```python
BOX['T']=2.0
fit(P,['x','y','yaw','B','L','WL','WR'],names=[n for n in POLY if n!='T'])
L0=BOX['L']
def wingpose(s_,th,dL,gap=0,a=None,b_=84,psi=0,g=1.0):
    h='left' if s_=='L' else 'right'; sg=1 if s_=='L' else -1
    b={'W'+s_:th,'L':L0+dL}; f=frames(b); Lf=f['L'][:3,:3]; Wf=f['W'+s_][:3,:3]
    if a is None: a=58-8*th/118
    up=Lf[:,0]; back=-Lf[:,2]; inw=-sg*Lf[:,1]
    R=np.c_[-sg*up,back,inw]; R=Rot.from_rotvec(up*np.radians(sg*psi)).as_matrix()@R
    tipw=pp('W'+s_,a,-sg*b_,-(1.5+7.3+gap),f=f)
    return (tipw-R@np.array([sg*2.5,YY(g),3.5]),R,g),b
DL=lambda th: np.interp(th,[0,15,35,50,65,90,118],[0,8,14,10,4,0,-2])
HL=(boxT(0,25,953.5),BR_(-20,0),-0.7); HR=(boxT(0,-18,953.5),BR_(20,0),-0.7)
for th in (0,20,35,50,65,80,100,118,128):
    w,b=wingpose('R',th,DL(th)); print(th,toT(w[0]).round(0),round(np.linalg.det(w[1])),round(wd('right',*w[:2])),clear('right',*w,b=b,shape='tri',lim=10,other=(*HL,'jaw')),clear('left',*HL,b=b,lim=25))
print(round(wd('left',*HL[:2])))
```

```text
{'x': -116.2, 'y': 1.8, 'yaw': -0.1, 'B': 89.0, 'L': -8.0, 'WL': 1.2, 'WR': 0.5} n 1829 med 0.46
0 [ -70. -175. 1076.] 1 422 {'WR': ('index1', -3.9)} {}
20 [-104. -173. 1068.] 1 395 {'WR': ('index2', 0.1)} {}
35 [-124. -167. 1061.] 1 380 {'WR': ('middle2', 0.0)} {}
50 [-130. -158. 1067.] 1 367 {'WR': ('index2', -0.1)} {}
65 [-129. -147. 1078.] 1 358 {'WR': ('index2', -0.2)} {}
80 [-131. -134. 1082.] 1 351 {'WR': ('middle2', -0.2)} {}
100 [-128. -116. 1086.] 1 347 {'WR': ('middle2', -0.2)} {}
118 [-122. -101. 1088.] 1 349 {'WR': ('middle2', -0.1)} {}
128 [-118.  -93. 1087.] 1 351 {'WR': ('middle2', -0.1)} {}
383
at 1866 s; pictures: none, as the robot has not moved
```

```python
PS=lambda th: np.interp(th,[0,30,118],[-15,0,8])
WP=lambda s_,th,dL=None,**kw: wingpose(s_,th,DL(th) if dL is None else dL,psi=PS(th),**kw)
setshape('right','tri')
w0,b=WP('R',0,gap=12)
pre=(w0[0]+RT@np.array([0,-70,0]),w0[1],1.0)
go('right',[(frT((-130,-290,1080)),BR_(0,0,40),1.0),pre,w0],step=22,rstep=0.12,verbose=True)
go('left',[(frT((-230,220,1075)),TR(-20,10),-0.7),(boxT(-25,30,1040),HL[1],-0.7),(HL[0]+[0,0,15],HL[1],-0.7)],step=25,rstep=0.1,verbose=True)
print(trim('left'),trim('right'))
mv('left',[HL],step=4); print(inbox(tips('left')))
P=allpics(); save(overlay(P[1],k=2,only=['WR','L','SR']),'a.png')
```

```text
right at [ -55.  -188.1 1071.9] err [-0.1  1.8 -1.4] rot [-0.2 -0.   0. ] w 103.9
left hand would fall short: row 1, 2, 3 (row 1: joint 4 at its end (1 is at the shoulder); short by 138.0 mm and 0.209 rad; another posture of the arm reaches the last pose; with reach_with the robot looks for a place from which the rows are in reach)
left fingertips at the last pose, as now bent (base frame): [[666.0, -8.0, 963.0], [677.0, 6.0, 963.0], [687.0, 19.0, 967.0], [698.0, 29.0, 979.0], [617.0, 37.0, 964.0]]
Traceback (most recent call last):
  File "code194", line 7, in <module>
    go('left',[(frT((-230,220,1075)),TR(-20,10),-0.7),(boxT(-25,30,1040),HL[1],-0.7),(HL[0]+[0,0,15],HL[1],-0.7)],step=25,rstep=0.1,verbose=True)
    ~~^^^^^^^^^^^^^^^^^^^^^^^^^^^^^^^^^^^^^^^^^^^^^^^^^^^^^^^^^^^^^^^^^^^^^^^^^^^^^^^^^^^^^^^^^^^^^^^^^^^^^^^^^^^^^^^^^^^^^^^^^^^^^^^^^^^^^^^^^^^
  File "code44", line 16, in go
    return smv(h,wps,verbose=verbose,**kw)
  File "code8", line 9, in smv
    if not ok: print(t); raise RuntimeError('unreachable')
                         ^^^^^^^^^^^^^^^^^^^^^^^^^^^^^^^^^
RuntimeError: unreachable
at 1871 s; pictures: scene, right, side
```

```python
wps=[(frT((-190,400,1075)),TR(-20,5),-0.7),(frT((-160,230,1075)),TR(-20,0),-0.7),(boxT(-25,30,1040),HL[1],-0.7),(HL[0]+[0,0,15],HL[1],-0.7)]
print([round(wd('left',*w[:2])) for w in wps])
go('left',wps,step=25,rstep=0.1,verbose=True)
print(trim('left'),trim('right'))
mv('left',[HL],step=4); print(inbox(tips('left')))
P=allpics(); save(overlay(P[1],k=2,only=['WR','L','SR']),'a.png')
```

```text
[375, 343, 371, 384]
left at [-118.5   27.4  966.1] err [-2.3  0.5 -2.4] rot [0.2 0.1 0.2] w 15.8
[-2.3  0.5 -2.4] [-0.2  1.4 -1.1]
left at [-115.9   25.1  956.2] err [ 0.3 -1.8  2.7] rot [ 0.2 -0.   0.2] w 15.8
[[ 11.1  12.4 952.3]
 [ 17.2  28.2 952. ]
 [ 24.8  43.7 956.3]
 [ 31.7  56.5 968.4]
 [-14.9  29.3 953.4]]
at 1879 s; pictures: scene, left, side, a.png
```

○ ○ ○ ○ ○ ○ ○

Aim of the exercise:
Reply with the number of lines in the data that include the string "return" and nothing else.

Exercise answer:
2